Bung Wal, ini pandangan yang netral. 
   
  Saya memang membayangkan belasan orang marinir (9 kata berita ?) berhadapan 
dengan massa bersenjata (benar bersenjata???) lalu diperintah untuk tidak 
mundur..apa yang harus dilakukan ? Komandan lapangan yang bijak tentu akan 
memerintahkan mundur dan berani bertanggung jawab atas perintannya tersebut ke 
atasannya. Reasonnya jelas: menolak menembaki rakyat.

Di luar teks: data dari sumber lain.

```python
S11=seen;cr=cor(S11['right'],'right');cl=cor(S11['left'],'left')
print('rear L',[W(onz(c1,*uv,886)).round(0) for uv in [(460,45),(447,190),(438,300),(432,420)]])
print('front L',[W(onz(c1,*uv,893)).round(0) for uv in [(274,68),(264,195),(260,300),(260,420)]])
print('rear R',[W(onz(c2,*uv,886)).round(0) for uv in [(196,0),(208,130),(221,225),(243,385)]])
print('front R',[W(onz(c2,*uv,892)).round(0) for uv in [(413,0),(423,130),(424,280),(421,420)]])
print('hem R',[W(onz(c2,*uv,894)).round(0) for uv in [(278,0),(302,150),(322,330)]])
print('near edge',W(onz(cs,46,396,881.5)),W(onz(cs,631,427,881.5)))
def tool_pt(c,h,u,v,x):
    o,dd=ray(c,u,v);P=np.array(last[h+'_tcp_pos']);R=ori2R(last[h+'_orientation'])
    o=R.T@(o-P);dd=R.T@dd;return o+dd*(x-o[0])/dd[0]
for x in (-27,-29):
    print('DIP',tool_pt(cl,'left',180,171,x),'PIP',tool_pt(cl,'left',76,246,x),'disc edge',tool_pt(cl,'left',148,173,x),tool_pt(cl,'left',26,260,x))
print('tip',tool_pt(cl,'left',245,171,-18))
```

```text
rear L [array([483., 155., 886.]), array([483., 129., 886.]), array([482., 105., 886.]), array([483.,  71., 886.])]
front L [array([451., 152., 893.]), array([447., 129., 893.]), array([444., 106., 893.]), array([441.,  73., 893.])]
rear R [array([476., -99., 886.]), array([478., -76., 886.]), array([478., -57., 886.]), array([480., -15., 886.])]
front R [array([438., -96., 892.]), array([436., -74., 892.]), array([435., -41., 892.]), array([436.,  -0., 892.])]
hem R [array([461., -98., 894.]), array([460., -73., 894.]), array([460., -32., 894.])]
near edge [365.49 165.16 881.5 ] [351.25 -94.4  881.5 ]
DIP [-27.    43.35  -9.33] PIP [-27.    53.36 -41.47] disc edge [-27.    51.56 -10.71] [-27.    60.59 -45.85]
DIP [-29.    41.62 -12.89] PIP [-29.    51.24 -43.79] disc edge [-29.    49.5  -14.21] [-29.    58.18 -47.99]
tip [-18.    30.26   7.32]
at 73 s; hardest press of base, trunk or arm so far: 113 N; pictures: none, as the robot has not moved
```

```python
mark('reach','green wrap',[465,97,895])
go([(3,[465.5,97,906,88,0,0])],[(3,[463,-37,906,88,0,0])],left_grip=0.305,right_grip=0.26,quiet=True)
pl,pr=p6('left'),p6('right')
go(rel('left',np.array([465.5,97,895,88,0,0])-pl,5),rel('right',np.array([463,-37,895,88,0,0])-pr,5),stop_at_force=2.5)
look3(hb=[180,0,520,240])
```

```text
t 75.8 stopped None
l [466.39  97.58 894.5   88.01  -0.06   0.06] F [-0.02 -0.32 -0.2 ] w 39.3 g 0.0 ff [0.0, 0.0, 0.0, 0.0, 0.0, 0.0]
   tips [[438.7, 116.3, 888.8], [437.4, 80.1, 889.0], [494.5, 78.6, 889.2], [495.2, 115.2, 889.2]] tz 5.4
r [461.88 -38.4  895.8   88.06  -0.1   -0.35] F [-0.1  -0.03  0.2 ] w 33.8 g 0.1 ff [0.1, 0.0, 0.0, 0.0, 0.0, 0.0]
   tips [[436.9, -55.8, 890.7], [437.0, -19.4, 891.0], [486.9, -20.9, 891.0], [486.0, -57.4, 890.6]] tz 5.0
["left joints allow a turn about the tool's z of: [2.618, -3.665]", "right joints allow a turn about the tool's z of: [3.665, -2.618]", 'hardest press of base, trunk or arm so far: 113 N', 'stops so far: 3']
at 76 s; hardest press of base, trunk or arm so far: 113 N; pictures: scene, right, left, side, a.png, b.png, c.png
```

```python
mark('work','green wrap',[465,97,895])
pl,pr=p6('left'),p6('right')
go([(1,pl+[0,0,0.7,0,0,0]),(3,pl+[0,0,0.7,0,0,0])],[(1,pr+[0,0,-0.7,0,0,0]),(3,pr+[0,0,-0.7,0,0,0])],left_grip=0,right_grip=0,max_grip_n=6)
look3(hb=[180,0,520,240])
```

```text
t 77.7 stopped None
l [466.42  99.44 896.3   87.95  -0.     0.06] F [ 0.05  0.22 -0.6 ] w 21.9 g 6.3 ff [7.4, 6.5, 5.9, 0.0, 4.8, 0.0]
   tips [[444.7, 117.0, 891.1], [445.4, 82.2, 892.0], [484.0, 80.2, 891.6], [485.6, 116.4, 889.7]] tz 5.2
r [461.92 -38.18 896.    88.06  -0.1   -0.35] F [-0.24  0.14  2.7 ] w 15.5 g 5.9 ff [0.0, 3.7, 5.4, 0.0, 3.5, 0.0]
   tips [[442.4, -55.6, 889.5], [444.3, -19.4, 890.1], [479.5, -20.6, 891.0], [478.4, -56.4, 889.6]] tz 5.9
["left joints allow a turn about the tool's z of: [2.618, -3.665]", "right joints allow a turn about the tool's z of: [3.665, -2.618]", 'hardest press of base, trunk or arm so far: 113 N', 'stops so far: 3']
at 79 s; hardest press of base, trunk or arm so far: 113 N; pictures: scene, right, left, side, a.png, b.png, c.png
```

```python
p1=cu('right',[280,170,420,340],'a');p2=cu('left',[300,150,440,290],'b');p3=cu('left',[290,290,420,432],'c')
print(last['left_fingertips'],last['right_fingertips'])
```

Saya kenal seorang 
Djendral Polisi yang menolak menembaki mahasiswa di Surabaya ketika terjadi 
kerusuhan Mei 1998 yang juga melanda Surabaya...reason yang dipakai sama: 
menolak menembaki mahasiwa yang merupakan rakyat sipil tak bersenjata. (note: 
Tahun lalu dia juga menolak mengeksekusi Tibo cs dan memilih melakukan 
investigasi, rekonstruksi dan menjajaki kemungkina amnesti umum. Dia dicopot 
dari jabatannya dan seminggu kemudian eksekusi ketiga orang tersebut dipaksakan 
untuk dilaksanakan. The man with integrity !!!).
   
  Rakyat mungkin akan masuk ke lahan yang jadi sengketa, pengadilan akan 
mengambil alih...dan karena tanah lagi dalam sengketa, pengadilan bisa 
memerintahka kepolisian untuk mengawasi lahan tersebut hingga proses pengadilan 
menhasilkan putusan hukum yang mengikat. 
   
  Selama Orde Baru marinir (AL dan AU umumnya) paling sedikit terlibat dengan 
kasus penembakan terhadap rakyat. Sayang ini terjadi di orde reformasi hanya 
untuk mempertahankan lahan. Sangat tidak perlu !!!!
   
  Kita menuntut pelakunya tetap dihukum, bukan saja perwira dan anak buahnya di 
lapangan namun juga perwira yang memberi komando dari atas. Kit ajuga menuntut 
pengadilan megintervensi dan memberikan putusan yang adil atas status tanah 
sengketa.
   
  Salam prihatin,
   
  Irry

walsuparmo <[EMAIL PROTECTED]> wrote:
          Salam,
Memang sungguh sangat sulit berhadapan dengan PETANi miskin yang 
tidak punya tanah, dengan Penguni rumah di tepi sungai dan di bawah 
jembatan.Mereka semua merasa mempunyai HAK karena sudah terlampau 
lama menggarap tanah tersebut atau tinggal berumah(sampai semi 
permanen) ditepi sungai atau di bawah jembatan.
Juga sulit untuk alat negara termasuk TNI, AURI,Marinir dan POLRI 
karena TUGAS menghadapi mereka.Meskipun sudah SABAR kalau diserang 
MASSA dengan senjata tajam dll dan mereka sendiri memegang senjata 
api, tidak urung harus MEMPERTAHANKAN diri dan pasti timbul korban.